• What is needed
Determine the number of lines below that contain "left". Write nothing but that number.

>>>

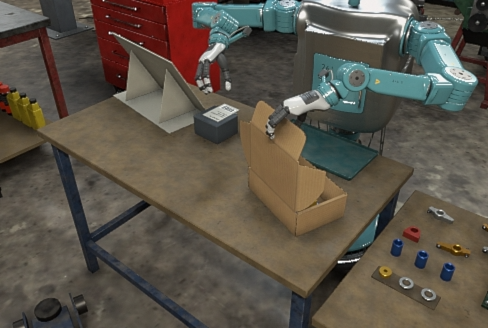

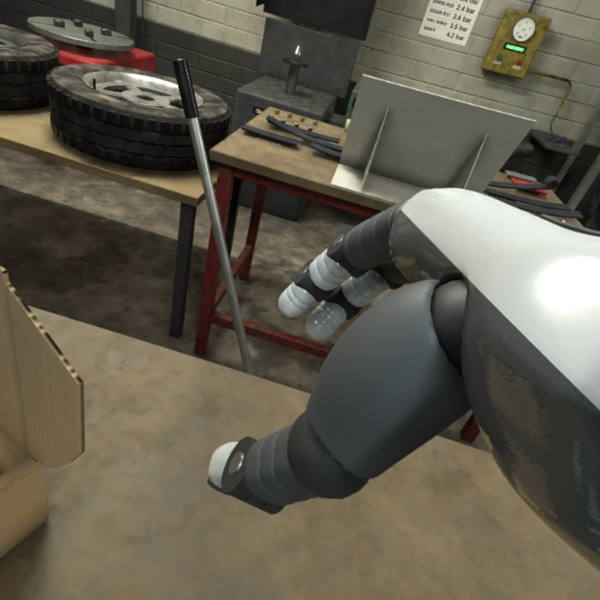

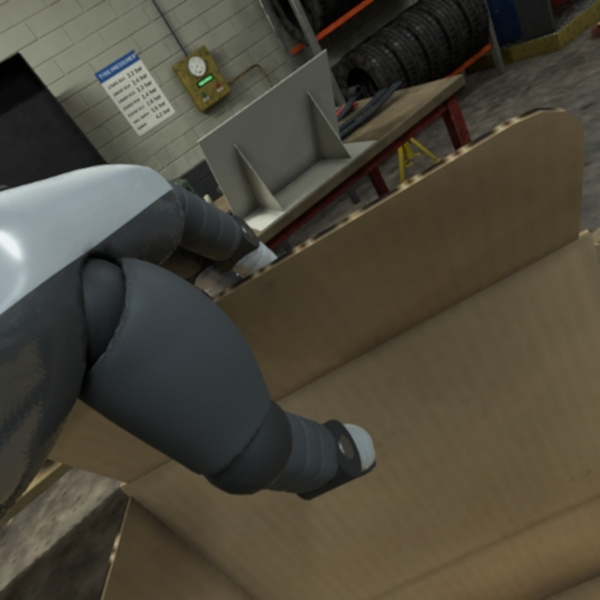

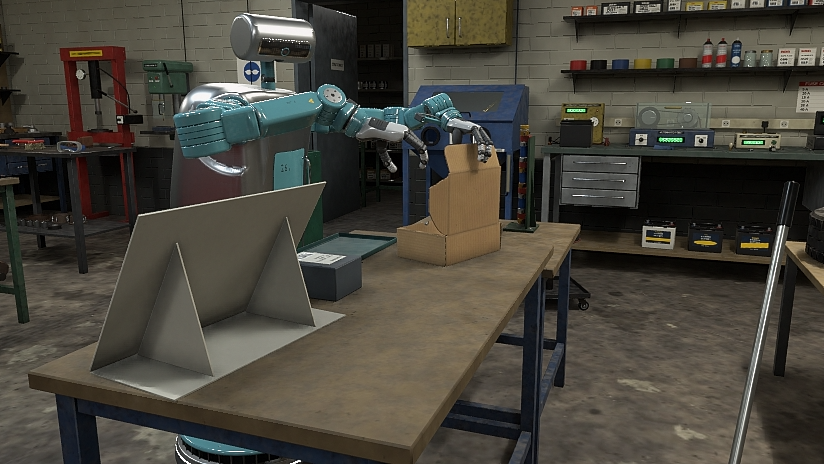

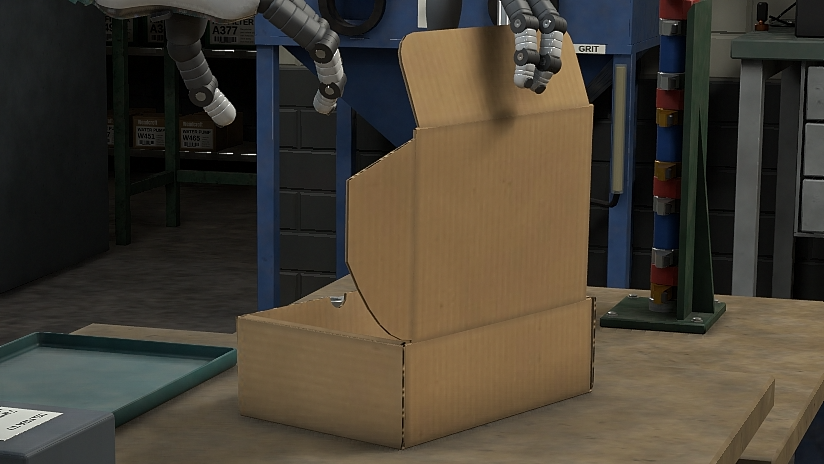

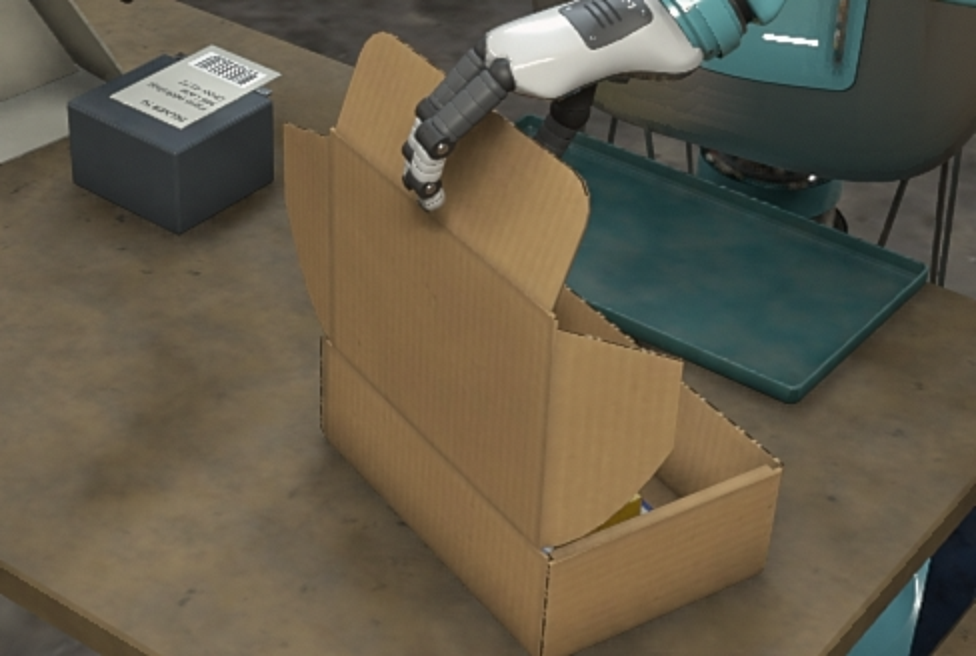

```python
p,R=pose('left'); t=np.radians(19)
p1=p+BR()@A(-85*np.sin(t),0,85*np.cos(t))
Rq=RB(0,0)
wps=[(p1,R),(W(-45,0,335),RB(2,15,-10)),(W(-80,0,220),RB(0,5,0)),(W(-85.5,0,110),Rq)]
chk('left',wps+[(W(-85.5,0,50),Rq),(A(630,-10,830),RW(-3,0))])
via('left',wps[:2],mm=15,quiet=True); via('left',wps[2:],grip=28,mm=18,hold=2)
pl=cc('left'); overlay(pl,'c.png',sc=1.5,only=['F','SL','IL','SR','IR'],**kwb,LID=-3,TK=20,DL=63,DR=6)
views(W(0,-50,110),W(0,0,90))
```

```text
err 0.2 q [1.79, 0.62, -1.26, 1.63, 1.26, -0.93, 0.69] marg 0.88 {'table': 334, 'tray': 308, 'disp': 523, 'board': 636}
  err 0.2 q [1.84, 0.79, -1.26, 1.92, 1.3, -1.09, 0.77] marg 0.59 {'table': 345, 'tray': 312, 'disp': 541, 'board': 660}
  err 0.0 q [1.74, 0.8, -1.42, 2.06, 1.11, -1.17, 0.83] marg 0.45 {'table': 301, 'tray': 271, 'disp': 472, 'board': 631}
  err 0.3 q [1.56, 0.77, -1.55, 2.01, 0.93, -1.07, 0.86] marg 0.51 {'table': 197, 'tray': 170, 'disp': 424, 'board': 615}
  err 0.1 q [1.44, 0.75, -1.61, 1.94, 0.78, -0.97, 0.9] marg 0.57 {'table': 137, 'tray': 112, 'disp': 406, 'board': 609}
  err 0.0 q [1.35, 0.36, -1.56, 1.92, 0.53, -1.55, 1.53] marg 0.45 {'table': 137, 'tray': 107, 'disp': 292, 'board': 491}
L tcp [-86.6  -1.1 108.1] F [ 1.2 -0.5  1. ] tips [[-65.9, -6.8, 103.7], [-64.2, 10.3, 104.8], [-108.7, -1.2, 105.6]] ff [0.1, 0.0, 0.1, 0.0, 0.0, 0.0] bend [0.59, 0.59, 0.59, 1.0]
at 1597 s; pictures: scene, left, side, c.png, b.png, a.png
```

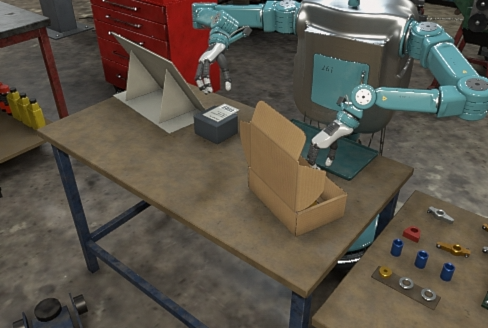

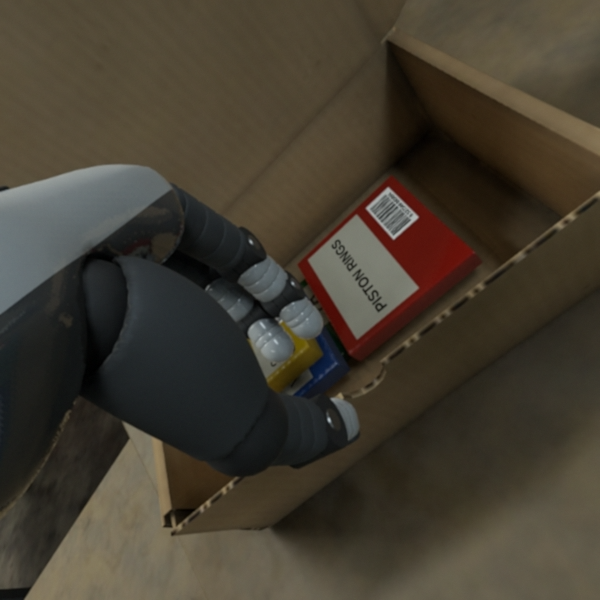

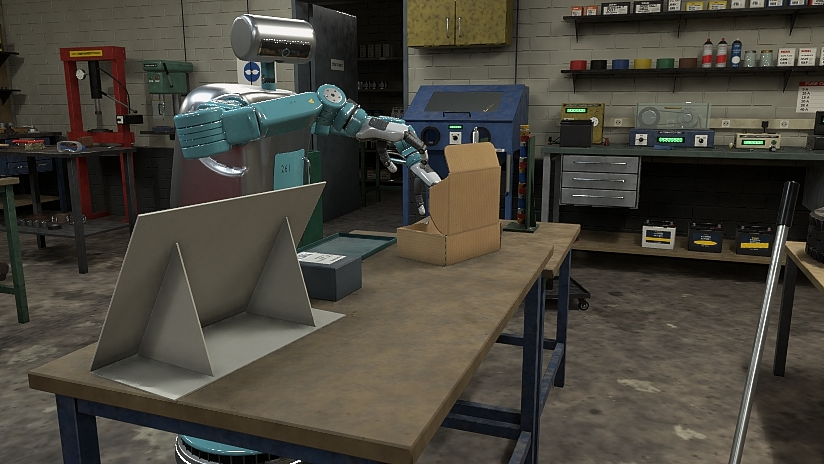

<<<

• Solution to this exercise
5